Cooperativas Agro-alimentarias Extremadura ha anunciado hoy que presentará un recurso de alzada ante el Ministerio de Agricultura, Pesca y Alimentación tras la denegación del uso excepcional de varias sustancias activas imprescindibles para el cultivo de tomate para industria, una decisión que pone en riesgo inmediato la campaña 2026.
Cooperativas Agro-alimentarias Extremadura considera que la negativa del Ministerio deja en una situación crítica a uno de los cultivos estratégicos de la región, ya que es líder a nivel nacional, comprometiendo la próxima campaña de tomate para transformación, con más de 1,9 millones de toneladas contratadas y cerca de 21.000 hectáreas que se destinarán a este cultivo.

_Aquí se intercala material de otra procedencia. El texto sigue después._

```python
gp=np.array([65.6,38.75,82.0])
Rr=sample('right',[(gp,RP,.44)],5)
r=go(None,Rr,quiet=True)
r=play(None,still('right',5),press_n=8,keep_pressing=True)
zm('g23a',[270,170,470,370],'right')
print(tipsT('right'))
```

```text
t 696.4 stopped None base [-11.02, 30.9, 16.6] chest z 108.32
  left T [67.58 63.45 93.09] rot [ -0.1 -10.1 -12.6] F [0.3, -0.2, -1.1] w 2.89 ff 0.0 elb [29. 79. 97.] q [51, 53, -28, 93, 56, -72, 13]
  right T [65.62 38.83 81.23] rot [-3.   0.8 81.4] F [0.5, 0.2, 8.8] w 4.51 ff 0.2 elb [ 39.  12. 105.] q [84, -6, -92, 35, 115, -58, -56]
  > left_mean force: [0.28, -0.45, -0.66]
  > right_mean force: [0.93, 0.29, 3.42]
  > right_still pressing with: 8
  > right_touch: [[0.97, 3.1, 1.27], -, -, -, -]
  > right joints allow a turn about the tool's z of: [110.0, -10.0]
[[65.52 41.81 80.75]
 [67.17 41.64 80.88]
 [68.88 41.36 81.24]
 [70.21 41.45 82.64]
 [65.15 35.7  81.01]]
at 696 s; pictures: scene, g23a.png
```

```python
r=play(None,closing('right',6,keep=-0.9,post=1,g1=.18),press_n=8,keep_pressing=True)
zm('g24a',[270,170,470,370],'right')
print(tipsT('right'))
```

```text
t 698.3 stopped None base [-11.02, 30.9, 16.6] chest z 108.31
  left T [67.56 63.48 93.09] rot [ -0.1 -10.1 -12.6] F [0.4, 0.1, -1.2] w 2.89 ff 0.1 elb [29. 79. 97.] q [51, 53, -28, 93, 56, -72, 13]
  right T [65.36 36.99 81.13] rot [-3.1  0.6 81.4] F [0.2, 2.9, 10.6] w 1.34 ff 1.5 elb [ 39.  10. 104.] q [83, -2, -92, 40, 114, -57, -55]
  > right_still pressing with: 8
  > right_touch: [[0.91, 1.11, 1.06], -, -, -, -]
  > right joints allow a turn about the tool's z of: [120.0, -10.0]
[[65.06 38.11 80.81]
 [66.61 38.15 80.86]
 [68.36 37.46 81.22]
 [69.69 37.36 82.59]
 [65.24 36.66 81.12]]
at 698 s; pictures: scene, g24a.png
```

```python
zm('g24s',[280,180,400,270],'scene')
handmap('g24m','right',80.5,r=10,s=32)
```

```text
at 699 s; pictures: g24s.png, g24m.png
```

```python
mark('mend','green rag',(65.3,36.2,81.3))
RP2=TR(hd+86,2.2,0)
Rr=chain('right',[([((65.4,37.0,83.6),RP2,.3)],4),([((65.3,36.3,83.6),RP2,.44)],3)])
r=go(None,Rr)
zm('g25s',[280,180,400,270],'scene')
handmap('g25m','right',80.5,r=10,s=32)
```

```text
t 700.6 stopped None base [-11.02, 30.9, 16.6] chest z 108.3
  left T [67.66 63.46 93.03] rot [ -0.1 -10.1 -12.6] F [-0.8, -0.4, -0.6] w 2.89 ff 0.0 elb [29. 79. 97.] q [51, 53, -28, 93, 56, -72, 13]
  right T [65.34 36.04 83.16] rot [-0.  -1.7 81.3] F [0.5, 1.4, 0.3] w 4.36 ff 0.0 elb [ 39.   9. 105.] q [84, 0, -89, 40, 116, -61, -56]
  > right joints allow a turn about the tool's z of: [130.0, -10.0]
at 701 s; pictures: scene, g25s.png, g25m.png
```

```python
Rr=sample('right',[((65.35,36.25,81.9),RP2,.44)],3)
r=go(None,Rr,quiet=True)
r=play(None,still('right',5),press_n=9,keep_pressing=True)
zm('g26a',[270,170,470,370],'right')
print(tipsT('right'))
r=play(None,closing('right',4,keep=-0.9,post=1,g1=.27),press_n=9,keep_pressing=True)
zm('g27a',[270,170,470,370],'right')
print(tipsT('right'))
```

La denegación de uso de determinadas materias activas impide un control eficaz de plagas y malas hierbas que afectan gravemente al rendimiento del cultivo y a la rentabilidad de los agricultores, sin que existan otras materias activas que sean igualmente eficaces. “De mantenerse esta situación, el tomate para industria puede volverse inviable en Extremadura, puesto que una plaga puede terminar en días con el cultivo, con el consiguiente impacto en cooperativas, industrias transformadoras, empleo rural y economía y medio ambiente regional”, ha explicado el presidente del grupo de trabajo de Tomate para Industria de Cooperativas Agro-alimentarias Extremadura, Juan Francisco Blanco. Blanco ha señalado que Cooperativas Agro-alimentarias Extremadura ha mantenido reuniones con Delegación del Gobierno en Extremadura y con la Dirección General de Sanidad de la Producción Alimentaria del Ministerio de Agricultura para trasladarles la importancia de que el Gobierno autorice estos usos excepcionales. Según ha recordado, Cooperativas Agro-alimentarias Extremadura solicitó, en concreto, el uso excepcional de las sustancias activas Spirotetramat, Metribucina y Metan Sodio, ante la escasez de sustancias autorizadas que resulten eficaces para la lucha contra malas hierbas y plagas que infectan al cultivo de tomate. Sin embargo, el Ministerio de Agricultura no ha autorizado su utilización de las dos primeras y ha puesto condiciones al uso del Metan Sodio que encarecen notablemente su aplicación hasta hacerla económicamente inasumible para muchos productores.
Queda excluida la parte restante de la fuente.